В долине о нем ходили многочисленные анекдоты. В двух из них речь шла о "тюрте" - классическом мясном паштете Мюнстерской долины, - который он должен был разрезать во время свадьбы или крестин, где председательствовал в качестве священника. Однажды он будто бы спросил, не все ли равно, где он разрежет этот паштет. И после утвердительного ответа заявил: "Тогда я разрежу его дома". Другой раз он по недосмотру отрезал себе слишком маленький кусочек. Когда поднос возвратился к нему и он увидел, что уже ничего не осталось, он сказал: "Я ем его без всякого аппетита", - хотя каждый знал, как он его любит. Эти и другие анекдоты еще и сегодня рассказывают в долине на свадьбах и крестинах, вспоминая пастора Шиллингера и посмеиваясь над его странностями, как того требует обычай.
Пасторского дома, где он жил, церкви, где он читал проповеди, больше не существует. Их разворотили бомбы. Огромный ров прошел посередине храма. Но находившаяся возле него могила старого пастора чудом осталась невредимой.

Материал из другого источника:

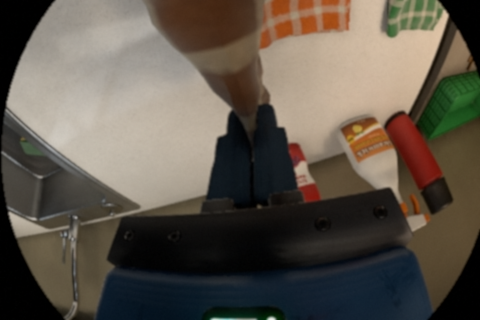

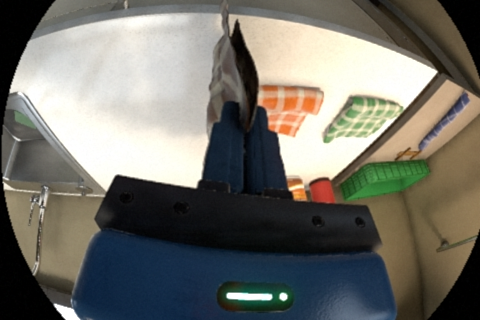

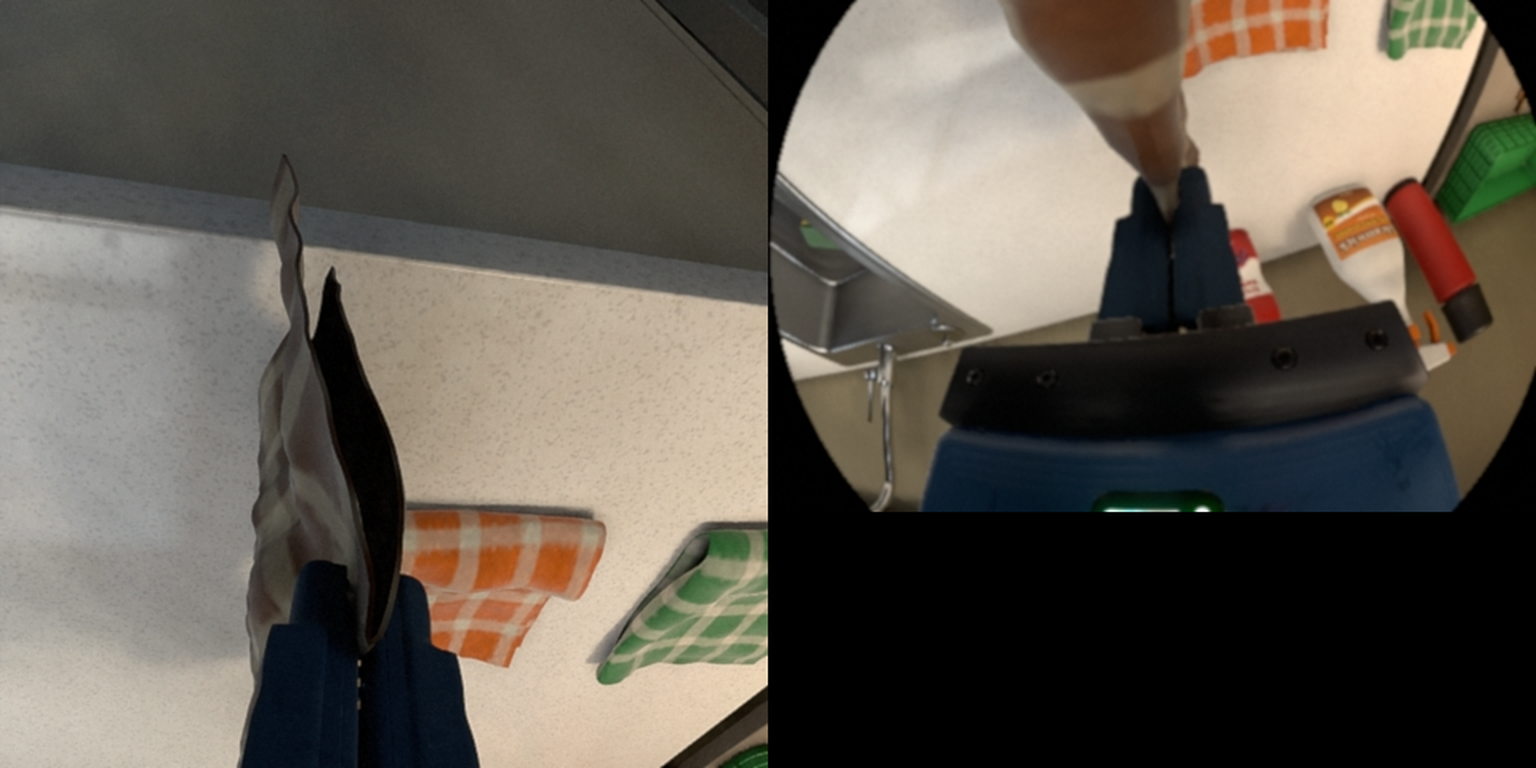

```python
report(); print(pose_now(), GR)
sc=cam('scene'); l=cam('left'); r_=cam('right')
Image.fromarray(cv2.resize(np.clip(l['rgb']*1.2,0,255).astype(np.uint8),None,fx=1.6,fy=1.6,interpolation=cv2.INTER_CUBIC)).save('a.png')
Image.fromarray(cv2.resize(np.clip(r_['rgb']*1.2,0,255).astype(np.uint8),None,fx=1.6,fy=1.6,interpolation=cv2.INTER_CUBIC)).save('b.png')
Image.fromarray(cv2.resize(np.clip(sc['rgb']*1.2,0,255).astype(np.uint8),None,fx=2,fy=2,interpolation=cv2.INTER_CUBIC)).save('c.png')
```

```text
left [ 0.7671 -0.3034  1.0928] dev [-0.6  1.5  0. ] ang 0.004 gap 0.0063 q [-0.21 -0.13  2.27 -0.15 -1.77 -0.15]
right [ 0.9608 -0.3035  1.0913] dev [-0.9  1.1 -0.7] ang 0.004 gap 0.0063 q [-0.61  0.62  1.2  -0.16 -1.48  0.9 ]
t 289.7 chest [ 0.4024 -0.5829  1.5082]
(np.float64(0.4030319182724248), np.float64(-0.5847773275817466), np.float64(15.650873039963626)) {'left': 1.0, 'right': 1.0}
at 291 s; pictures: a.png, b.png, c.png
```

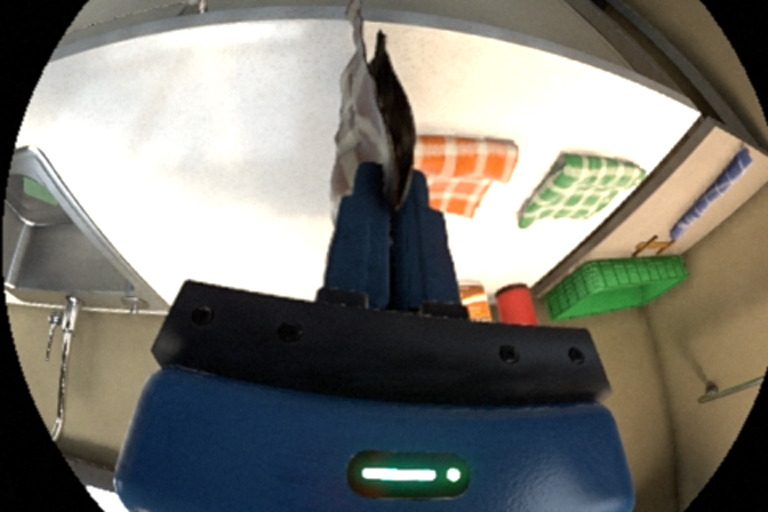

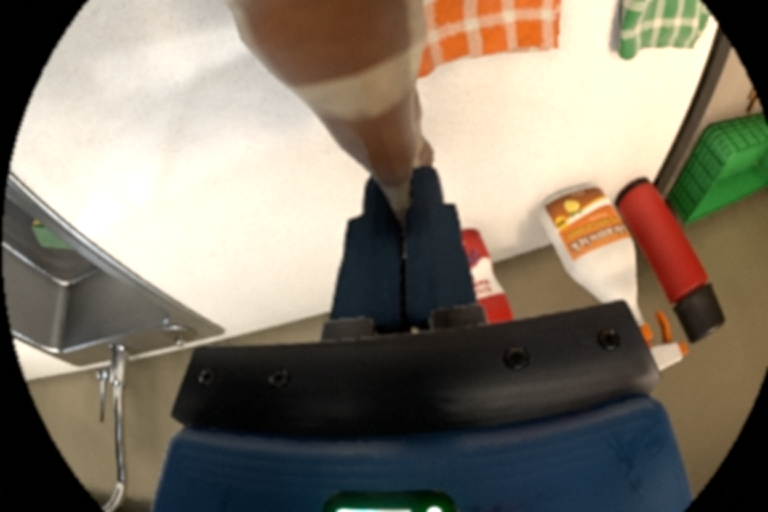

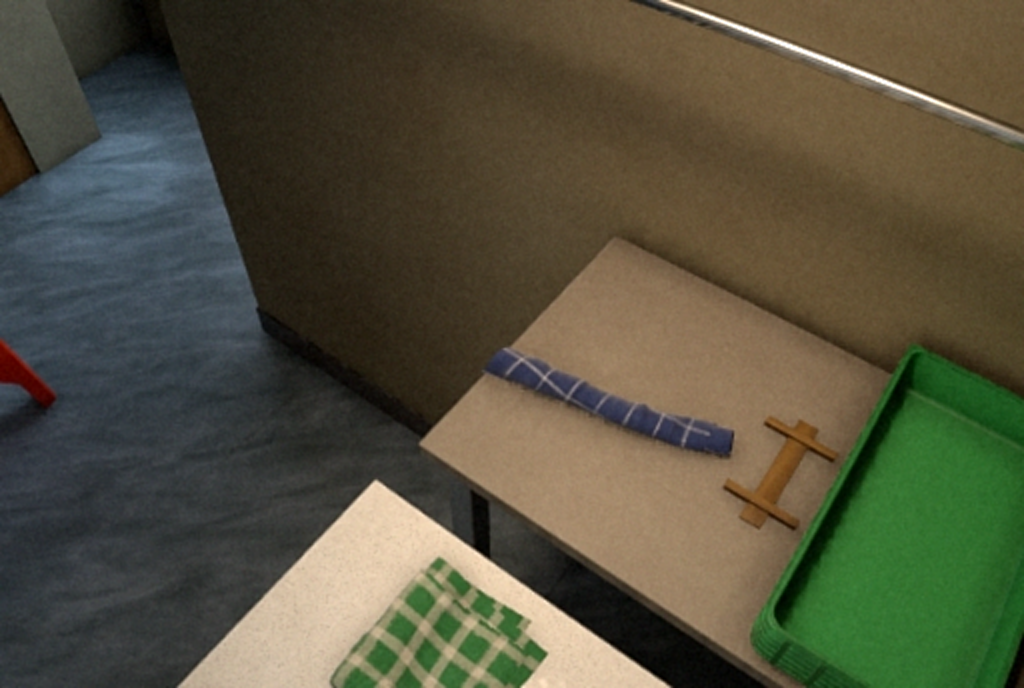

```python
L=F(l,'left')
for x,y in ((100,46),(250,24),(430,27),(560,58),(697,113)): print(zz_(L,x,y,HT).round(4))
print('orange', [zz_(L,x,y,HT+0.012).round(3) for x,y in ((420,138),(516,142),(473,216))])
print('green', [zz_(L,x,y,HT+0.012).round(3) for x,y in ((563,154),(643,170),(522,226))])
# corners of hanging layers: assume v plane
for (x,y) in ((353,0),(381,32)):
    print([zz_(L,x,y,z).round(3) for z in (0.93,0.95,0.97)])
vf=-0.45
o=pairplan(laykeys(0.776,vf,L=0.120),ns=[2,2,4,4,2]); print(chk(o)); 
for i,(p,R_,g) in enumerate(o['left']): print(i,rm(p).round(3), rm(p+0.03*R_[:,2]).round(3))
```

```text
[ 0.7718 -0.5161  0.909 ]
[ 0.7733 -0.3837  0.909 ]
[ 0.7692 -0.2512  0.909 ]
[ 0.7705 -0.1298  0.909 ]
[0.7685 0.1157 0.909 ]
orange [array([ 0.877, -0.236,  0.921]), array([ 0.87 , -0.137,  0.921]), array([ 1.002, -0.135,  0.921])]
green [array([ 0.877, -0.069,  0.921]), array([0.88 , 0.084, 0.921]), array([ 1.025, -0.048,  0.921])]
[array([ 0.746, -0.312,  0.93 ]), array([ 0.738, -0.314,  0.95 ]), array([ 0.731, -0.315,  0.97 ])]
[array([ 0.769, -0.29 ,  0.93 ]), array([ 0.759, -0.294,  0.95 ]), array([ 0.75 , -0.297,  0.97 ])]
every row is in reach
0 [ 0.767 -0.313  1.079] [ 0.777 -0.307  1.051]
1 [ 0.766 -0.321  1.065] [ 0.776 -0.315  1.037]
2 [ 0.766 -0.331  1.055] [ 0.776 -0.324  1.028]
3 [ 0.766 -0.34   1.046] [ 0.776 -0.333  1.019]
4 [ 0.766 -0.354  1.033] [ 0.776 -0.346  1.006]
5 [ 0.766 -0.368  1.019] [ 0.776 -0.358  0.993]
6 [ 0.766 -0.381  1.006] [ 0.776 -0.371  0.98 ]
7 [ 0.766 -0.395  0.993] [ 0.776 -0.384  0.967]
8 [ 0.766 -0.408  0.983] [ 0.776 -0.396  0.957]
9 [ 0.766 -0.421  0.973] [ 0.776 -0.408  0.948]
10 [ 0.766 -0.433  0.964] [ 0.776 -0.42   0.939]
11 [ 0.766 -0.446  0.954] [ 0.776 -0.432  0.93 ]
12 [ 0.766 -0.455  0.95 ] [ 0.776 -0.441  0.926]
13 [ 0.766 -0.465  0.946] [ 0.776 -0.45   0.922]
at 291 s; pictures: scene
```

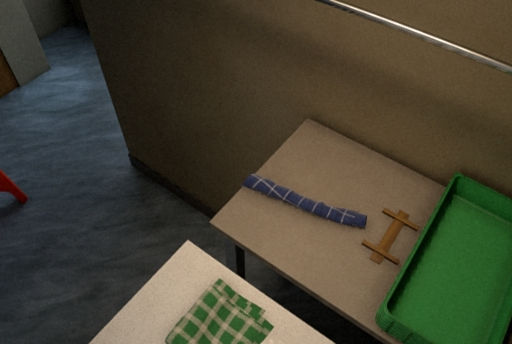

Когда я был еще так мал, что едва мог понять, о чем мне говорят, мама рассказала, что имя Альберт дано мне в память о ее умершем брате. Этот брат - впрочем, только наполовину брат, сын от первого брака моего дедушки был пастором в соборе св. Николая в Страсбурге. В семидесятом году, после сражения у Вейсенбурга, он был послан в Париж, чтобы, ввиду предстоящей осады Страсбурга, доставить медикаменты. Там, вместо того чтобы предоставить в его распоряжение медикаменты, о которых молили врачи Страсбурга, его посылали из одной канцелярии в другую. Когда наконец он с малой частью того, что требовалось, смог отправиться назад, крепость уже была полностью осаждена. Генерал фон Вердер, командовавший немецкой армией, позволил доставить медикаменты в Страсбург, но задержал моего дядю как военнопленного у себя. Таким образом, ему пришлось всю осаду провести с осаждавшими, и его мучила мысль о том, что его община может подумать, будто он добровольно оставил ее на произвол судьбы в трудное время. Со своим больным сердцем он не смог преодолеть последствий напряжения тех месяцев. Летом 1872 года в кругу своих друзей в Страсбурге он отдал Богу душу.